The audit found examples where employers given reductions were later cited for the same violations, indicating their corrections were not sufficient or were not made company-wide.

Study: Reducing OSHA Penalties Didn't Lead Companies to Fix Hazards

DOL's inspector general said OSHA has not effectively evaluated the impact of $351 million in penalty reductions meant to encourage changes.

The Office of Inspector General of the Labor Department, by way of an audit, sought to answer the question: Has OSHA effectively evaluated the impact of penalty reduction incentives on workplace safety and health?

The audit covered 49,192 federal OSHA inspections of non-federal employers initiated between July 2007 and June 2009. The inspections resulted in 142,187 citations and $523.5 million in penalties that were reduced by $351.2 million (67 percent).

The audit found OSHA has not effectively evaluated the impact of the reductions, which are meant as an incentive for employers to improve workplace safety and health.

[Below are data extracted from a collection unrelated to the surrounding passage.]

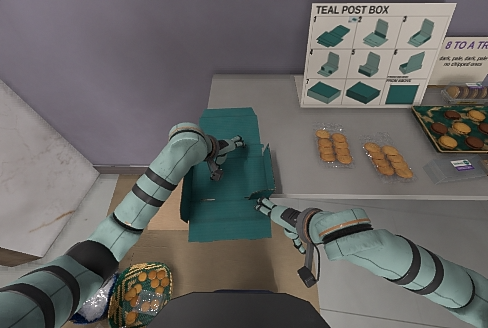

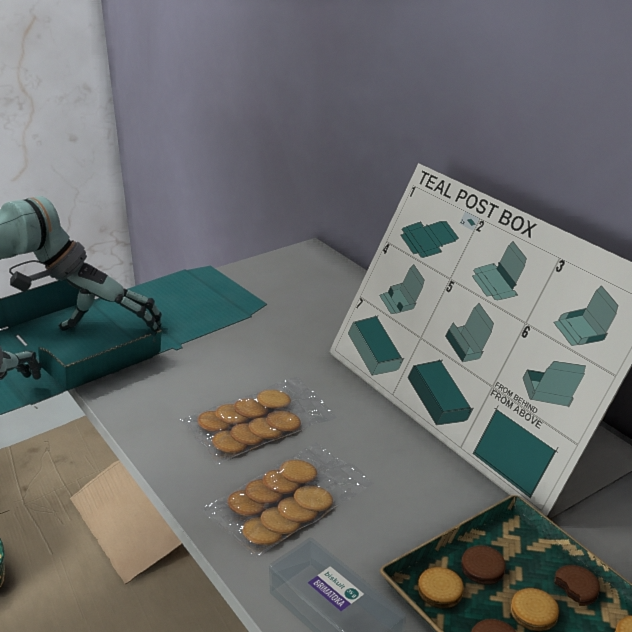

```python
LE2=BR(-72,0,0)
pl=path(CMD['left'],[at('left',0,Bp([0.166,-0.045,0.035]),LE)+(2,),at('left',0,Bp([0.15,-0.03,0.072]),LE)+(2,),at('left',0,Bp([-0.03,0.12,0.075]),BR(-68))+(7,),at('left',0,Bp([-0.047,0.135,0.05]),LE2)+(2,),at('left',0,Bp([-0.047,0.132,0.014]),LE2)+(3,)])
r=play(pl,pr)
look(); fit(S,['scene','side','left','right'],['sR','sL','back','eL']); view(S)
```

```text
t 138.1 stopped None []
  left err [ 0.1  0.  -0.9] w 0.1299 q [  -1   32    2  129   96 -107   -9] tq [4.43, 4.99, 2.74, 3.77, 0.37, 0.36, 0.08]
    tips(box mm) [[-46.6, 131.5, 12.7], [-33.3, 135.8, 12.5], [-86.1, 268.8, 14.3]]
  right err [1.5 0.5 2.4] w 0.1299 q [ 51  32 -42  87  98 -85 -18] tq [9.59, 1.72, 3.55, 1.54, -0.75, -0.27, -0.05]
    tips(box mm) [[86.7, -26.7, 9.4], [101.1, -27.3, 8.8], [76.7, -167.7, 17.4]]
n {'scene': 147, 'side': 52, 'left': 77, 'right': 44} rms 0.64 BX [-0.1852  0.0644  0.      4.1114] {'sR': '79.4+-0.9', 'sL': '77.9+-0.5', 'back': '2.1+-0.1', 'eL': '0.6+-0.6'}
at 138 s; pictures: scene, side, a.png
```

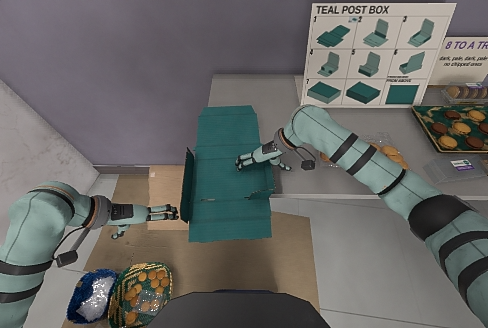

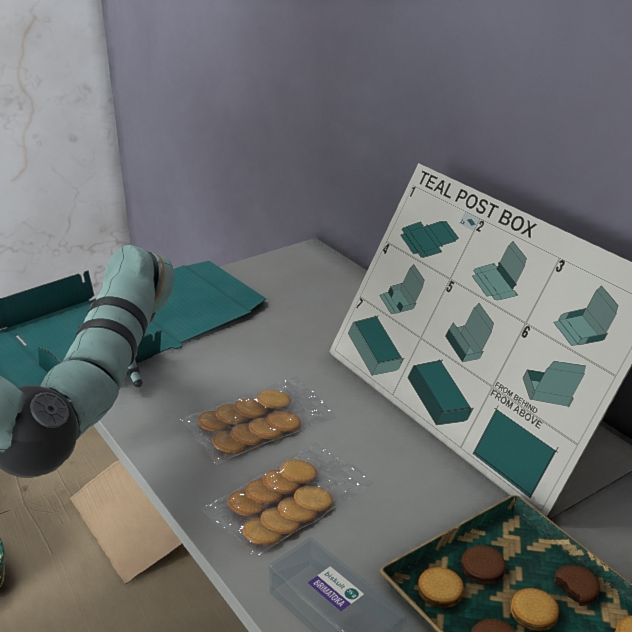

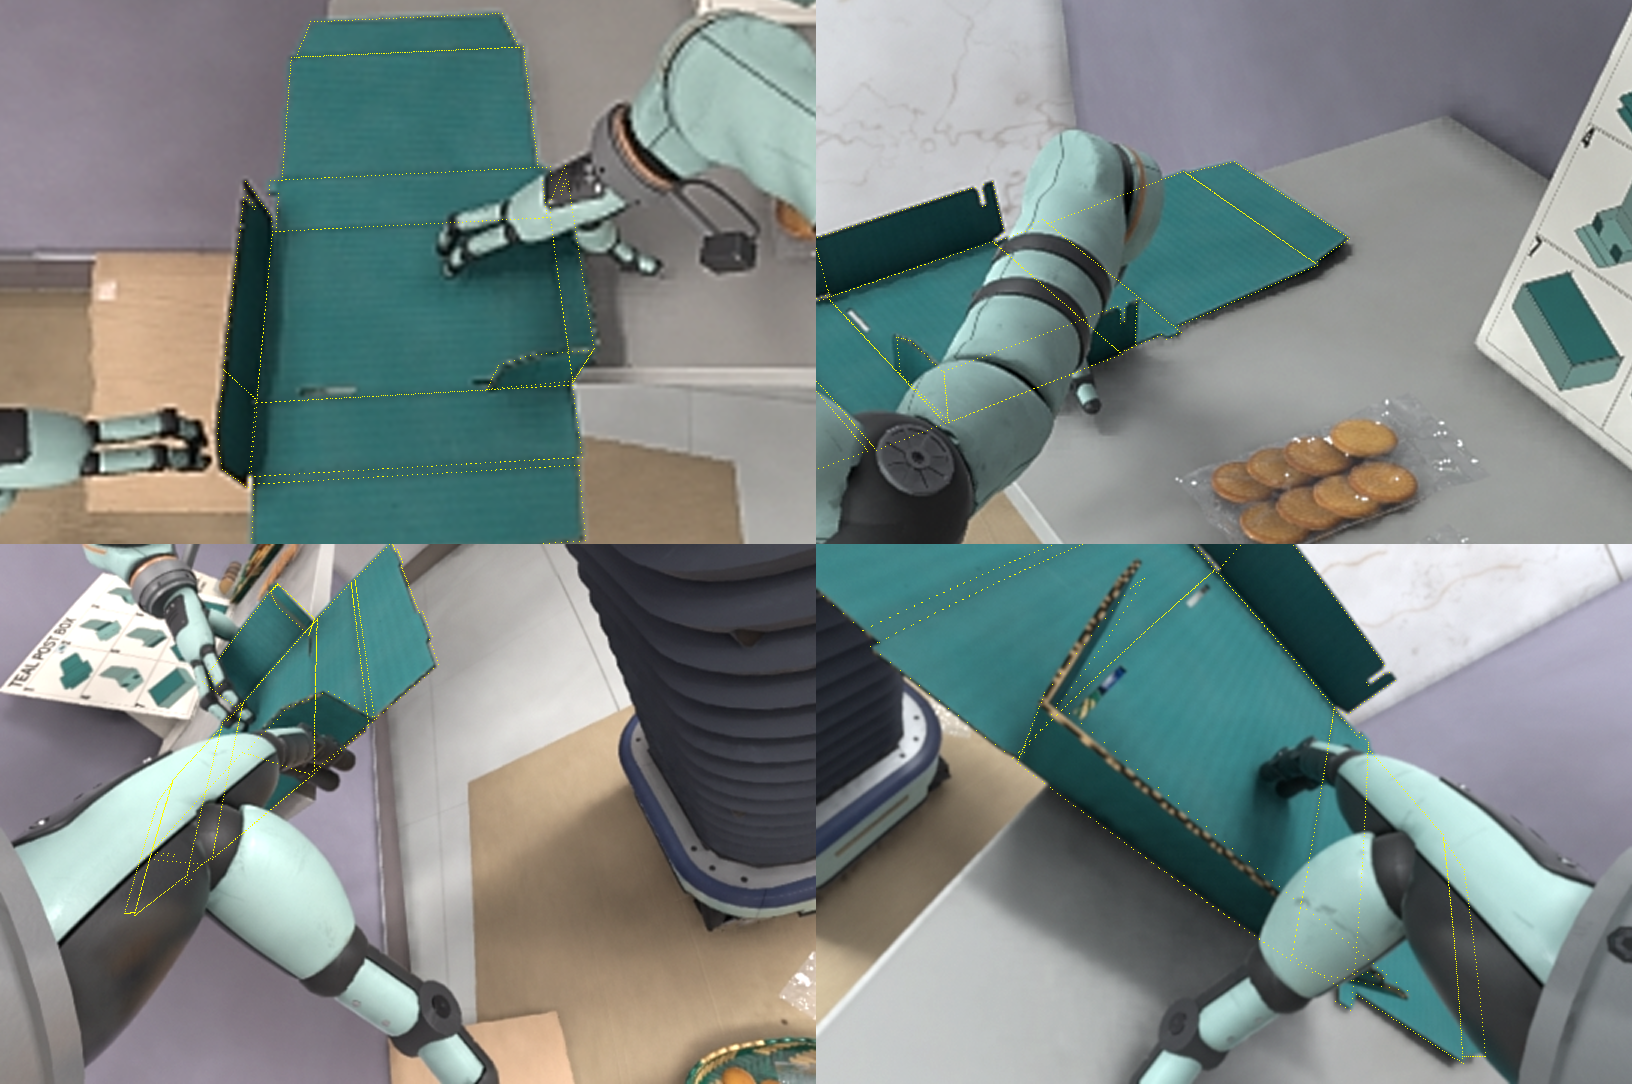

Small employers received the largest reductions (78 percent) but generally had the worst safety and health history — more inspections, more fatalities, and more high-gravity serious (likely to cause death) and repeat violations. OSHA did not always consider an employer's overall safety and health performance when reducing penalties, in part because its information system cannot effectively track violations company-wide. The audit found 4,791 employers with a history of serious violations had received penalty reductions of $86.6 million. Half of these employers received reductions of $42.6 million on subsequent inspections where a similar standard was violated, indicating the employer's hazard corrections may not have been comprehensive and company-wide.

As much as $127 million (36 percent) in penalty reductions may not have been appropriately granted. Specifically, reductions granted in consideration of the employers' size resulted in what amounts to an entitlement as 98 percent of all citations were reduced at the maximum rate. OSHA can limit size reductions for small employers with the more serious violations, but its use of that policy was minimal and up to $91.8 million of reductions may have been granted inappropriately. Another $2.3 million of reductions exceeded limits set forth in the directives. The auditors said OSHA area directors did not document the justification for reductions resulting from informal settlement agreements, for an estimated 49 percent of reductions or $31.8 million.

Finally, the report says OSHA incorrectly granted history reductions of $1.1 million to employers with prior violations. The auditors made 11 recommendations to Dr. David Michaels, assistant secretary for Occupational Safety and Health, to commit the necessary resources to effectively evaluate the impact of penalty reductions, improve information systems, and revise and implement policies and procedures. OSHA provided comments expressing concerns about some audit findings and recommendations. Based on OSHA's response, OIG clarified two recommendations, but the overall conclusions were unchanged.